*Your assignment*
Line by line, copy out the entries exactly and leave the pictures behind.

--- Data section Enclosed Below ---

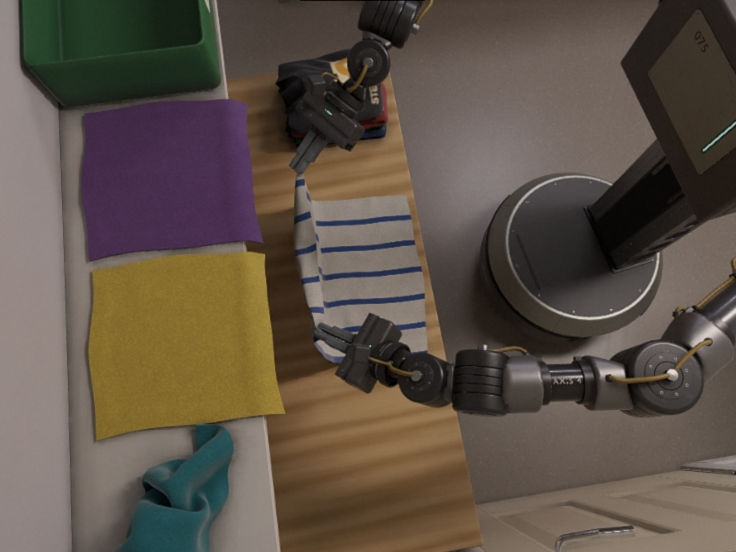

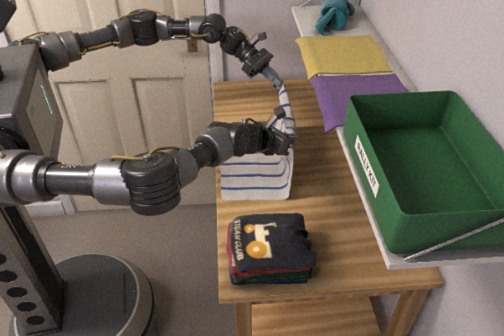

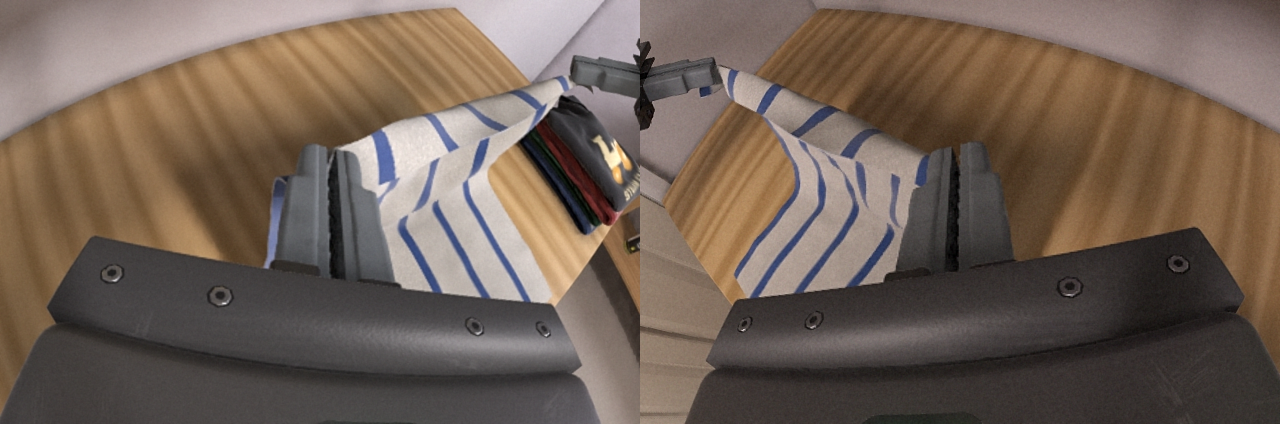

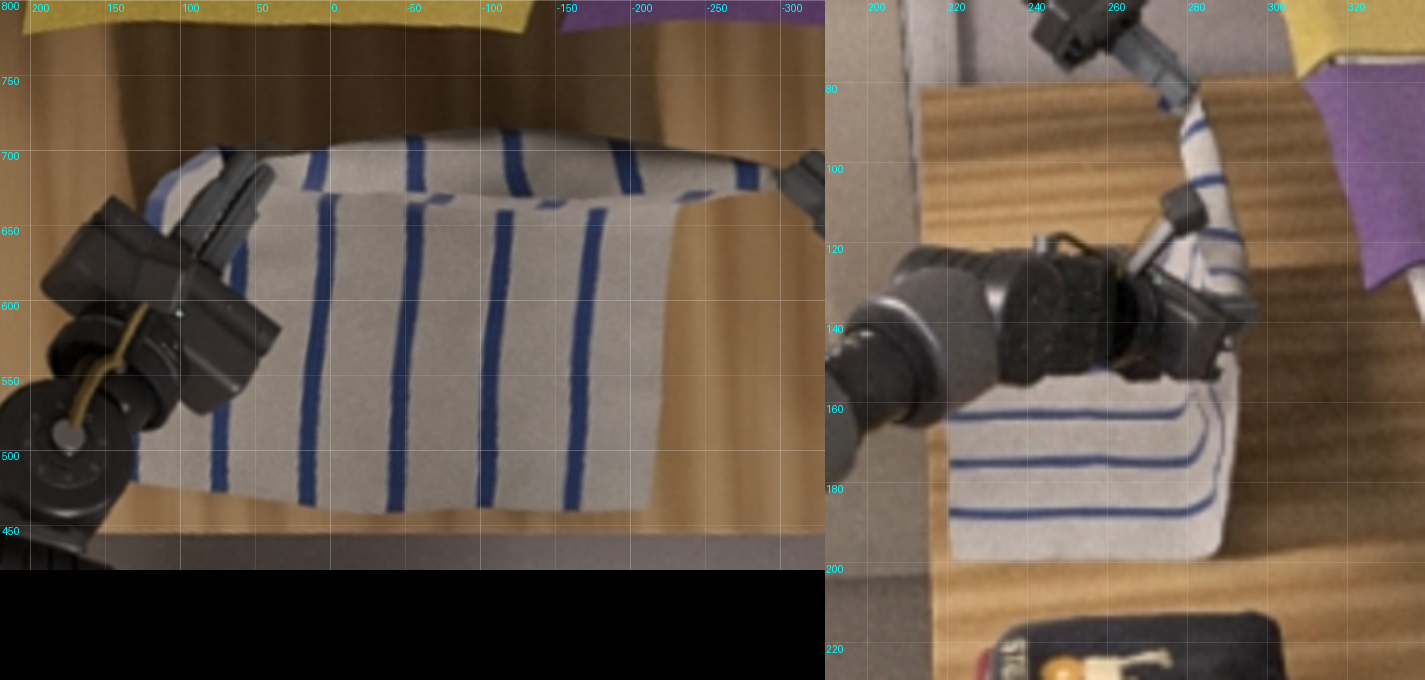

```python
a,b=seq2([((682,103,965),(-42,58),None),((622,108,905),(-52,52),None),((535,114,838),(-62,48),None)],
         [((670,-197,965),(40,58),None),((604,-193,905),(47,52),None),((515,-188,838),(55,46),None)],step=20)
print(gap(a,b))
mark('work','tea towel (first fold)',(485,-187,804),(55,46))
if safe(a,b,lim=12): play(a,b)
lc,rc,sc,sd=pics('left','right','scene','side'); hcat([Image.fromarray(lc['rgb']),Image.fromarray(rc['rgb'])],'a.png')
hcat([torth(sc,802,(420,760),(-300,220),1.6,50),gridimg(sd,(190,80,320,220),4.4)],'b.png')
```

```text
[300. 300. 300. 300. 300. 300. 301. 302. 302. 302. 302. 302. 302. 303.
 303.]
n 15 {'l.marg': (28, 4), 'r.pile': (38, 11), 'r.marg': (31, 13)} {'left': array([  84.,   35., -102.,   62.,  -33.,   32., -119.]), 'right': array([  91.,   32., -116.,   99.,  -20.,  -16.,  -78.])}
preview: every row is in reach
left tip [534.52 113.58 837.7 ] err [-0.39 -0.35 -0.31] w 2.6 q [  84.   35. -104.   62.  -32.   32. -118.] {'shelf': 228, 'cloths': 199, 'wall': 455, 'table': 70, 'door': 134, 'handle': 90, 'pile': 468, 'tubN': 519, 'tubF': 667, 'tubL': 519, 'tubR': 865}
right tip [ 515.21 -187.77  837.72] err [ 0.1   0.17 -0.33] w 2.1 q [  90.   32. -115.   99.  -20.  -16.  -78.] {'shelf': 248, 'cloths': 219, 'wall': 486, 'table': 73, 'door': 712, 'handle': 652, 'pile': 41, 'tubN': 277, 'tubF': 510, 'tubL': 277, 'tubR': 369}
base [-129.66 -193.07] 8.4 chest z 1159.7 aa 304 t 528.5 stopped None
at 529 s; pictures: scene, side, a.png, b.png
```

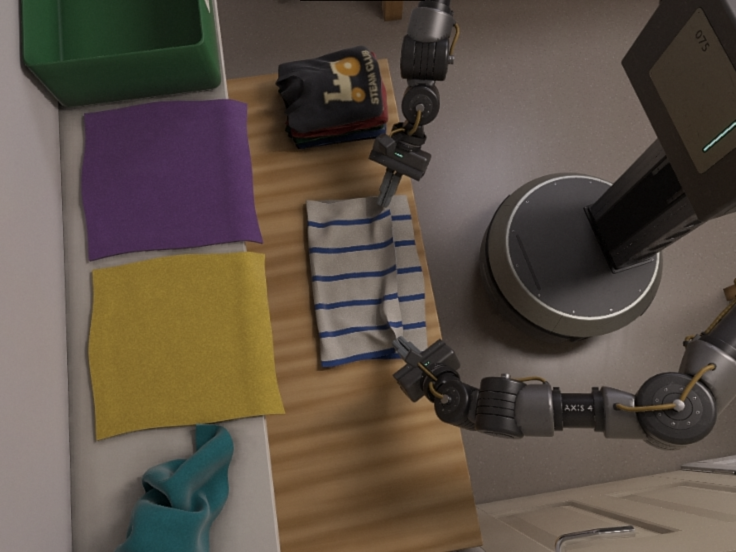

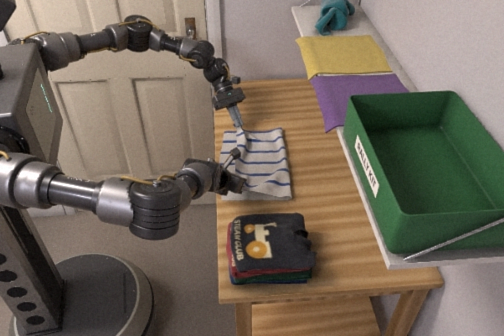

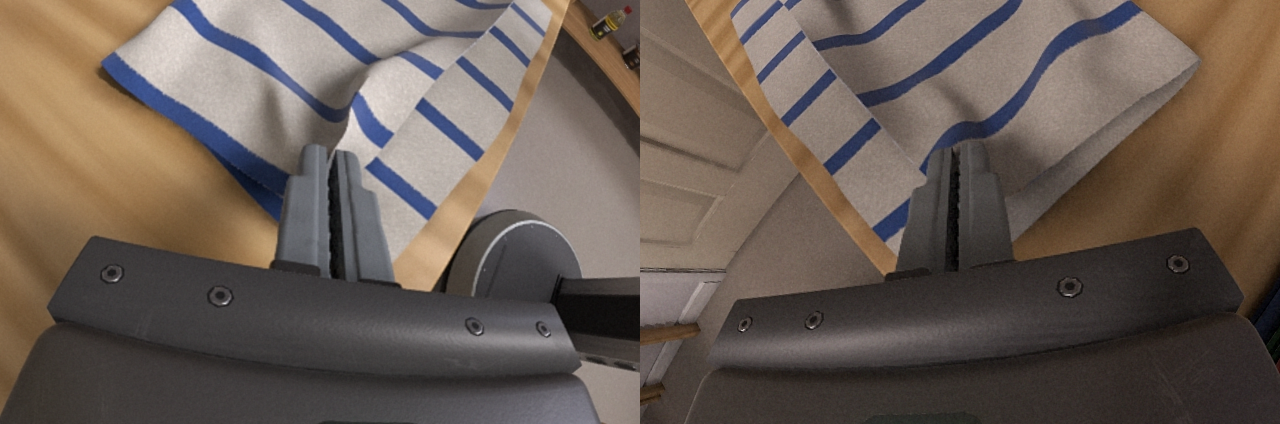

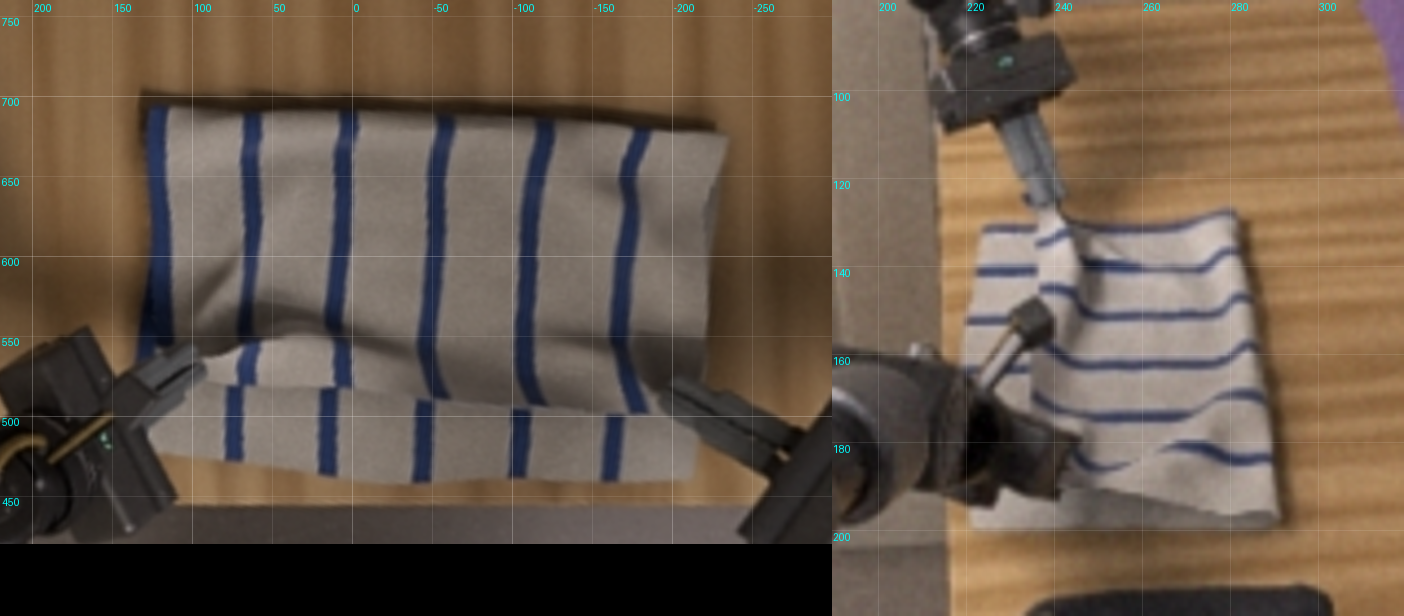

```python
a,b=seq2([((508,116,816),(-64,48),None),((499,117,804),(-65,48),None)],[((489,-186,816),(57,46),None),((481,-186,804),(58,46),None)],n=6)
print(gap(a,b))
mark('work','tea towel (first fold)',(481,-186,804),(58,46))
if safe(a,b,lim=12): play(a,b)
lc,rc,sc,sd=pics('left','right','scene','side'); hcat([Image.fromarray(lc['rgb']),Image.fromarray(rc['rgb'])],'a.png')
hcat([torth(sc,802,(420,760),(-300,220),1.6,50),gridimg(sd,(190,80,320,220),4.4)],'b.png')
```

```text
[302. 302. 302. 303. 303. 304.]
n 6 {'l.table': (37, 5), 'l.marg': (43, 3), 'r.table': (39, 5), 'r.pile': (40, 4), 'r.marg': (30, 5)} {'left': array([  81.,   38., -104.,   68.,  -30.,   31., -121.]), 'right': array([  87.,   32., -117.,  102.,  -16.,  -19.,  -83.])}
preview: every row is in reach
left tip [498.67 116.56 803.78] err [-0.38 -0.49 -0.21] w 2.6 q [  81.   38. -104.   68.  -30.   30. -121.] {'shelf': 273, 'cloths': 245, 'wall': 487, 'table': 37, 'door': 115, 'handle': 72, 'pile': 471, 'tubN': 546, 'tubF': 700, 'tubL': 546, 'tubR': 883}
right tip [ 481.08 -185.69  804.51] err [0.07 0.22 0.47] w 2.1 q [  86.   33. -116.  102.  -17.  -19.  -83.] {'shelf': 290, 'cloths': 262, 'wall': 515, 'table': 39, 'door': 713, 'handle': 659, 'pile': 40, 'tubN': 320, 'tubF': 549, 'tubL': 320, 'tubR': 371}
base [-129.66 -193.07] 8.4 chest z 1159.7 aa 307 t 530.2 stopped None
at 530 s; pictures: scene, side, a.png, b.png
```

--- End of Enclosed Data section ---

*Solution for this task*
```python
a,b=seq2([((682,103,965),(-42,58),None),((622,108,905),(-52,52),None),((535,114,838),(-62,48),None)],
         [((670,-197,965),(40,58),None),((604,-193,905),(47,52),None),((515,-188,838),(55,46),None)],step=20)
print(gap(a,b))
mark('work','tea towel (first fold)',(485,-187,804),(55,46))
if safe(a,b,lim=12): play(a,b)
lc,rc,sc,sd=pics('left','right','scene','side'); hcat([Image.fromarray(lc['rgb']),Image.fromarray(rc['rgb'])],'a.png')
hcat([torth(sc,802,(420,760),(-300,220),1.6,50),gridimg(sd,(190,80,320,220),4.4)],'b.png')
```

```text
[300. 300. 300. 300. 300. 300. 301. 302. 302. 302. 302. 302. 302. 303.
 303.]
n 15 {'l.marg': (28, 4), 'r.pile': (38, 11), 'r.marg': (31, 13)} {'left': array([  84.,   35., -102.,   62.,  -33.,   32., -119.]), 'right': array([  91.,   32., -116.,   99.,  -20.,  -16.,  -78.])}
preview: every row is in reach
left tip [534.52 113.58 837.7 ] err [-0.39 -0.35 -0.31] w 2.6 q [  84.   35. -104.   62.  -32.   32. -118.] {'shelf': 228, 'cloths': 199, 'wall': 455, 'table': 70, 'door': 134, 'handle': 90, 'pile': 468, 'tubN': 519, 'tubF': 667, 'tubL': 519, 'tubR': 865}
right tip [ 515.21 -187.77  837.72] err [ 0.1   0.17 -0.33] w 2.1 q [  90.   32. -115.   99.  -20.  -16.  -78.] {'shelf': 248, 'cloths': 219, 'wall': 486, 'table': 73, 'door': 712, 'handle': 652, 'pile': 41, 'tubN': 277, 'tubF': 510, 'tubL': 277, 'tubR': 369}
base [-129.66 -193.07] 8.4 chest z 1159.7 aa 304 t 528.5 stopped None
at 529 s; pictures: scene, side, a.png, b.png
```





```python
a,b=seq2([((508,116,816),(-64,48),None),((499,117,804),(-65,48),None)],[((489,-186,816),(57,46),None),((481,-186,804),(58,46),None)],n=6)
print(gap(a,b))
mark('work','tea towel (first fold)',(481,-186,804),(58,46))
if safe(a,b,lim=12): play(a,b)
lc,rc,sc,sd=pics('left','right','scene','side'); hcat([Image.fromarray(lc['rgb']),Image.fromarray(rc['rgb'])],'a.png')
hcat([torth(sc,802,(420,760),(-300,220),1.6,50),gridimg(sd,(190,80,320,220),4.4)],'b.png')
```

```text
[302. 302. 302. 303. 303. 304.]
n 6 {'l.table': (37, 5), 'l.marg': (43, 3), 'r.table': (39, 5), 'r.pile': (40, 4), 'r.marg': (30, 5)} {'left': array([  81.,   38., -104.,   68.,  -30.,   31., -121.]), 'right': array([  87.,   32., -117.,  102.,  -16.,  -19.,  -83.])}
preview: every row is in reach
left tip [498.67 116.56 803.78] err [-0.38 -0.49 -0.21] w 2.6 q [  81.   38. -104.   68.  -30.   30. -121.] {'shelf': 273, 'cloths': 245, 'wall': 487, 'table': 37, 'door': 115, 'handle': 72, 'pile': 471, 'tubN': 546, 'tubF': 700, 'tubL': 546, 'tubR': 883}
right tip [ 481.08 -185.69  804.51] err [0.07 0.22 0.47] w 2.1 q [  86.   33. -116.  102.  -17.  -19.  -83.] {'shelf': 290, 'cloths': 262, 'wall': 515, 'table': 39, 'door': 713, 'handle': 659, 'pile': 40, 'tubN': 320, 'tubF': 549, 'tubL': 320, 'tubR': 371}
base [-129.66 -193.07] 8.4 chest z 1159.7 aa 307 t 530.2 stopped None
at 530 s; pictures: scene, side, a.png, b.png
```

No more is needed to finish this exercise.